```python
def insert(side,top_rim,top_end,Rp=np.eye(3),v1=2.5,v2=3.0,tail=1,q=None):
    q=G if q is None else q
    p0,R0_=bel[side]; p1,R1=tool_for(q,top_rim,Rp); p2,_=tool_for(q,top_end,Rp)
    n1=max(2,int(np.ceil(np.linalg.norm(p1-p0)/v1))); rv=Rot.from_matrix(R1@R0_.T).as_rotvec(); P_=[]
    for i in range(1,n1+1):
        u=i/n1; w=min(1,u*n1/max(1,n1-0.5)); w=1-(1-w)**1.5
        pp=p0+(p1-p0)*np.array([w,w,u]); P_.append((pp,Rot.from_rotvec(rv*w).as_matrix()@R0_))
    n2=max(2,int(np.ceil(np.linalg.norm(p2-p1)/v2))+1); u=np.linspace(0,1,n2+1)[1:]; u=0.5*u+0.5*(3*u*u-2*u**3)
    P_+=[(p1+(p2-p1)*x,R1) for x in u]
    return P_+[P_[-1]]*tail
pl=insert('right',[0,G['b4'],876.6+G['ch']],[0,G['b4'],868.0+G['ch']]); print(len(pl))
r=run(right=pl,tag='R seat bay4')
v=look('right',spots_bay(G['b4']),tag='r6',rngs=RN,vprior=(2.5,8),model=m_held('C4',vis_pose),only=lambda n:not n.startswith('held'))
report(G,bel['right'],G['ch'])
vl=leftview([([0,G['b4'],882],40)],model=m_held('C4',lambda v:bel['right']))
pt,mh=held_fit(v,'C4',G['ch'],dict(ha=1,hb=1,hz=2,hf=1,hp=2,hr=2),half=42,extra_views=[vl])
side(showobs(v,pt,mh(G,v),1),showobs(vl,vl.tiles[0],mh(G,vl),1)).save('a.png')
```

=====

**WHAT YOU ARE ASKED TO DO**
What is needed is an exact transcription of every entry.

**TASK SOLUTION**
```python
def insert(side,top_rim,top_end,Rp=np.eye(3),v1=2.5,v2=3.0,tail=1,q=None):
    q=G if q is None else q
    p0,R0_=bel[side]; p1,R1=tool_for(q,top_rim,Rp); p2,_=tool_for(q,top_end,Rp)
    n1=max(2,int(np.ceil(np.linalg.norm(p1-p0)/v1))); rv=Rot.from_matrix(R1@R0_.T).as_rotvec(); P_=[]
    for i in range(1,n1+1):
        u=i/n1; w=min(1,u*n1/max(1,n1-0.5)); w=1-(1-w)**1.5
        pp=p0+(p1-p0)*np.array([w,w,u]); P_.append((pp,Rot.from_rotvec(rv*w).as_matrix()@R0_))
    n2=max(2,int(np.ceil(np.linalg.norm(p2-p1)/v2))+1); u=np.linspace(0,1,n2+1)[1:]; u=0.5*u+0.5*(3*u*u-2*u**3)
    P_+=[(p1+(p2-p1)*x,R1) for x in u]
    return P_+[P_[-1]]*tail
pl=insert('right',[0,G['b4'],876.6+G['ch']],[0,G['b4'],868.0+G['ch']]); print(len(pl))
r=run(right=pl,tag='R seat bay4')
v=look('right',spots_bay(G['b4']),tag='r6',rngs=RN,vprior=(2.5,8),model=m_held('C4',vis_pose),only=lambda n:not n.startswith('held'))
report(G,bel['right'],G['ch'])
vl=leftview([([0,G['b4'],882],40)],model=m_held('C4',lambda v:bel['right']))
pt,mh=held_fit(v,'C4',G['ch'],dict(ha=1,hb=1,hz=2,hf=1,hp=2,hr=2),half=42,extra_views=[vl])
side(showobs(v,pt,mh(G,v),1),showobs(vl,vl.tiles[0],mh(G,vl),1)).save('a.png')
```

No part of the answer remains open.